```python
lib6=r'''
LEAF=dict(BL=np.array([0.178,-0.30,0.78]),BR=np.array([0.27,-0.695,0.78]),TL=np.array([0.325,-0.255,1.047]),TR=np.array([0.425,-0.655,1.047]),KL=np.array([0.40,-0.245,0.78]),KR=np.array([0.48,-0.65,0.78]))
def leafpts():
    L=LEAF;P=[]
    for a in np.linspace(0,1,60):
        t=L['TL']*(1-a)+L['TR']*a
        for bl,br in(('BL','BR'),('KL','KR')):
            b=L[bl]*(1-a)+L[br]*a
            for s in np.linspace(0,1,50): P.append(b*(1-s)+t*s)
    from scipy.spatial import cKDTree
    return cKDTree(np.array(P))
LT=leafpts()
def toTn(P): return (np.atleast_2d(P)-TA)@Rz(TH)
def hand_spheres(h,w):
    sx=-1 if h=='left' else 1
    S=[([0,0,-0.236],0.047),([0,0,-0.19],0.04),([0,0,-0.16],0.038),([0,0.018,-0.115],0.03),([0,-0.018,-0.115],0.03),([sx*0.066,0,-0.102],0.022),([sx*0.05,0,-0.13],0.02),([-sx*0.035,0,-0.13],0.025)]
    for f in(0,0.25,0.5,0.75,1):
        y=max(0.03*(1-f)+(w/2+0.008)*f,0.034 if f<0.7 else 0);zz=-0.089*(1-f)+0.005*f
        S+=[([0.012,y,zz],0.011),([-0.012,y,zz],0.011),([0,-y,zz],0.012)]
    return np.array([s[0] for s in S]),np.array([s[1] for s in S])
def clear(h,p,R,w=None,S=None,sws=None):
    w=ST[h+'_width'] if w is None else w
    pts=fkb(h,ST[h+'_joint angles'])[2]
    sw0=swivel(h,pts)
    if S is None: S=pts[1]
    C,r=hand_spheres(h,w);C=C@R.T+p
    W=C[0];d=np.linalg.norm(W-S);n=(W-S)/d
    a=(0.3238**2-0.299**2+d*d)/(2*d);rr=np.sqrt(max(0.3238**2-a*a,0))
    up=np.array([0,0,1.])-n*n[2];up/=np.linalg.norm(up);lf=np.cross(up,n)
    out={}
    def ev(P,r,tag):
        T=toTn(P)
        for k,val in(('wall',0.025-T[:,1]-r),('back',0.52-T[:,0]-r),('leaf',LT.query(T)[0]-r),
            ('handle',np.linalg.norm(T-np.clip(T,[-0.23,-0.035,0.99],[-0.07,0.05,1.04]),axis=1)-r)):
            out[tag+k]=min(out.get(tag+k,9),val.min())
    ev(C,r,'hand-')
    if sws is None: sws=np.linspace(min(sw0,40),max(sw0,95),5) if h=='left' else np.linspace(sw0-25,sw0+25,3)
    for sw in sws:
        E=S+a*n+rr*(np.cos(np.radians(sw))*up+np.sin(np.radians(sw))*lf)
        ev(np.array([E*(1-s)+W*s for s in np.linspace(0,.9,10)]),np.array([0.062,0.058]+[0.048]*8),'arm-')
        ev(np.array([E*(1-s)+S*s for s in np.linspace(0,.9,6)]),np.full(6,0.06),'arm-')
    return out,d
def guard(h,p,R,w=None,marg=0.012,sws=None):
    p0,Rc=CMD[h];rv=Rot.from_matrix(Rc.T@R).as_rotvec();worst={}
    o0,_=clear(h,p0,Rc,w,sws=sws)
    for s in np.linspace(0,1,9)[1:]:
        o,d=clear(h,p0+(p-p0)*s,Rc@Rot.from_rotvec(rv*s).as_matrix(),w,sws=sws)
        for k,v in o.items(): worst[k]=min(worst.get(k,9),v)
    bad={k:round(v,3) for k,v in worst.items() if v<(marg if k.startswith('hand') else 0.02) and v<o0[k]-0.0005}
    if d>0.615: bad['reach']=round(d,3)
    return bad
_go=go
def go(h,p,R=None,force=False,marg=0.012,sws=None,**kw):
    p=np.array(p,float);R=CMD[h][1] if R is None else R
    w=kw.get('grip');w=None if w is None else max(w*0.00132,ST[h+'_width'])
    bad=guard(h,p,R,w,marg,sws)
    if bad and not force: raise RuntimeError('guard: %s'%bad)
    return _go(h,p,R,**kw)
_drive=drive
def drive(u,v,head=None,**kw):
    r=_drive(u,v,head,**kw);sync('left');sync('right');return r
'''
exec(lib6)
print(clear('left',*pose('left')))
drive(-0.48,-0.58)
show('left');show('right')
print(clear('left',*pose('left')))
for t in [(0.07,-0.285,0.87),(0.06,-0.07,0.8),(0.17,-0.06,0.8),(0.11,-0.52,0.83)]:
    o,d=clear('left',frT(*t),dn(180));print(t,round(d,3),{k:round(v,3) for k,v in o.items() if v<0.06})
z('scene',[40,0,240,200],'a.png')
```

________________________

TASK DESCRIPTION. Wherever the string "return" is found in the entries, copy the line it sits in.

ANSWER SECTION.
    return cKDTree(np.array(P))
def toTn(P): return (np.atleast_2d(P)-TA)@Rz(TH)
    return np.array([s[0] for s in S]),np.array([s[1] for s in S])
    return out,d
    return bad
    return _go(h,p,R,**kw)
    r=_drive(u,v,head,**kw);sync('left');sync('right');return r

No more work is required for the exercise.